Farrugia disagrees with the implementation of this measure especially during a recession. But the downsizing of the public primary health care is already happening. “The government has reduced the number of days in which these dispensaries are open. Until a year ago Valletta had two dispensaries which opened everyday. Now you have only one opening on alternate days. In Hamrun and Santa Venera they open four times a week, but only for a couple of hours each day.
“But there is also shortage of family doctors in the private sector. With less competition, because we are having fewer family doctors; and less competition from the free-of-charge public sector, we are bound to expect further inflation in primary health.”
He also reprimands the government for “being so strong with doctors and nurses who work with the government at the primary health level and so weak with consultants.” He contrasts the government’s increased scrutiny of doctors working in health centres with the “laissez-faire” attitude towards consultants.
Surely for the backbencher the Cabinet report represented an ideological shift from the party’s 1987 pledge to introduce “a free doctor of your choice” system through which patients would choose a private doctor while the state paid the cost. “The report is a far cry from our proposals in 1988. Back then, one was considering a service in which doctors would be paid by the state whereas now one is thinking of a system in which doctors are paid by the patient.”
But is the Maltese health system sustainable? “In a downturn one understands that a government should watch out for the costs as must be done anywhere, even in health and social policy. But here again the government must decide who needs the state’s help most.”
Farrugia agrees with the means-testing of certain medicines, although he insists any reform should only apply to newly diagnosed patients and should not disrupt the life of those already used to receiving free medicines. “If the cost of a medicinal product is negligible as compared to the declared income of the person involved, one can start thinking about not providing that particular product for free.”

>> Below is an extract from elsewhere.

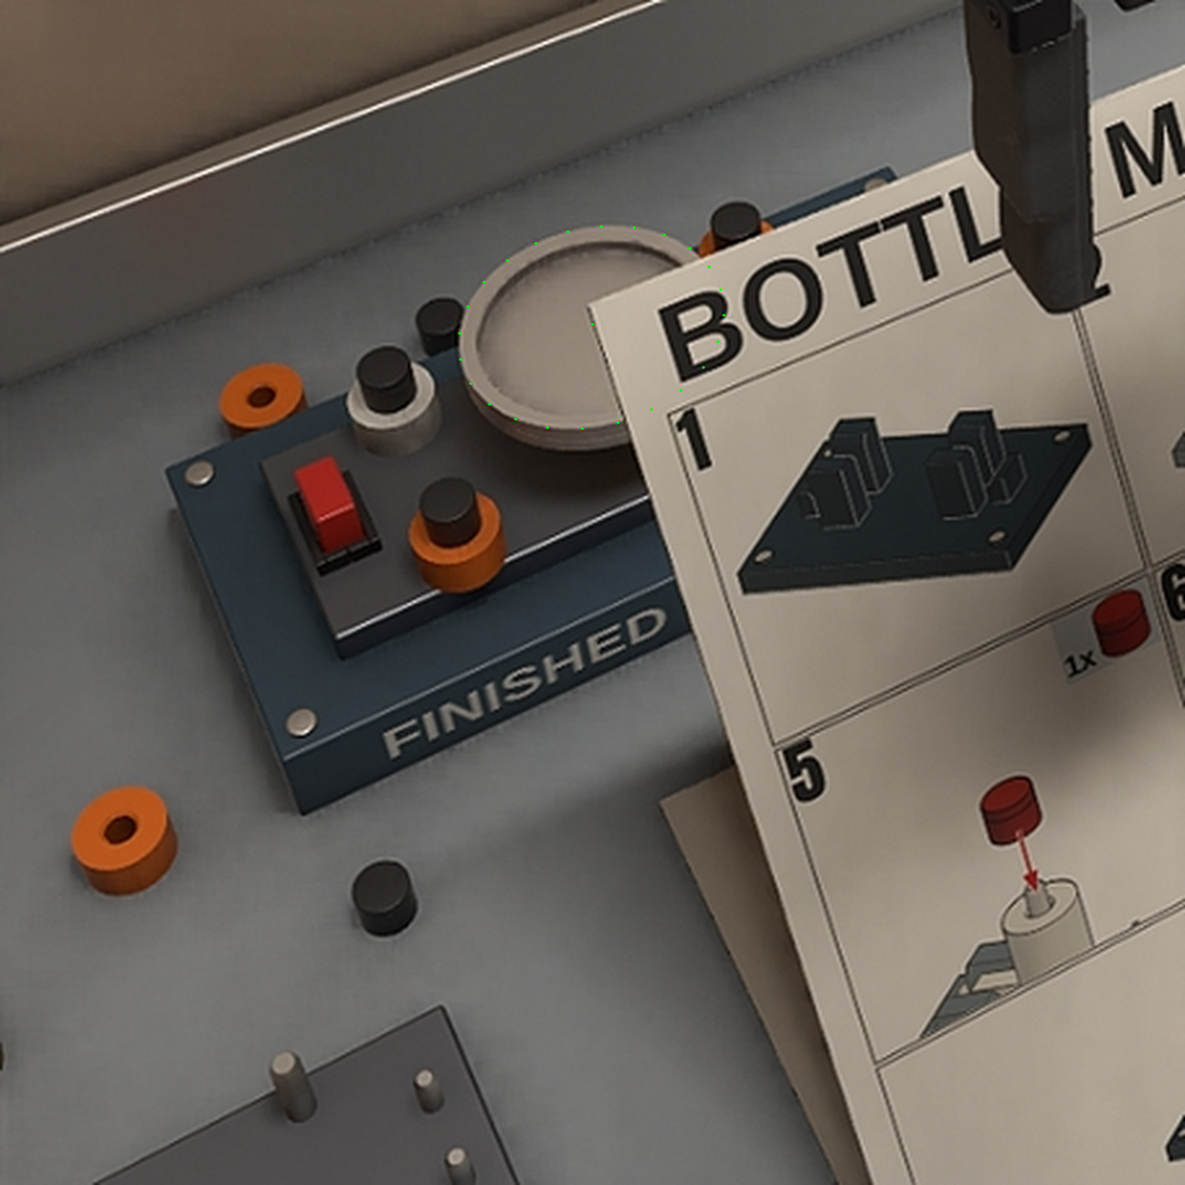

On the other hand he thinks that the government should still offer expensive medicines, some of which are not presently available on the government’s list of free medicines, free of charge.
He also expresses his concern that the government is not standing firm against medicine importers as it owes them a lot of money. “Drug importers are owed lots of money by the state. So there is also a great laissez-faire attitude by the state towards these importers. How is it possible that Malta is one of the few countries where a highly effective drug against Ischaemic heart disease is no longer found on the market? Is this because this drug is very cheap?”
In this particular case one can still find two other products which are seven times more expensive because they were developed recently. “Is this a cartel? Have the importers of the more expensive drugs bought out the importer of the much cheaper drug?”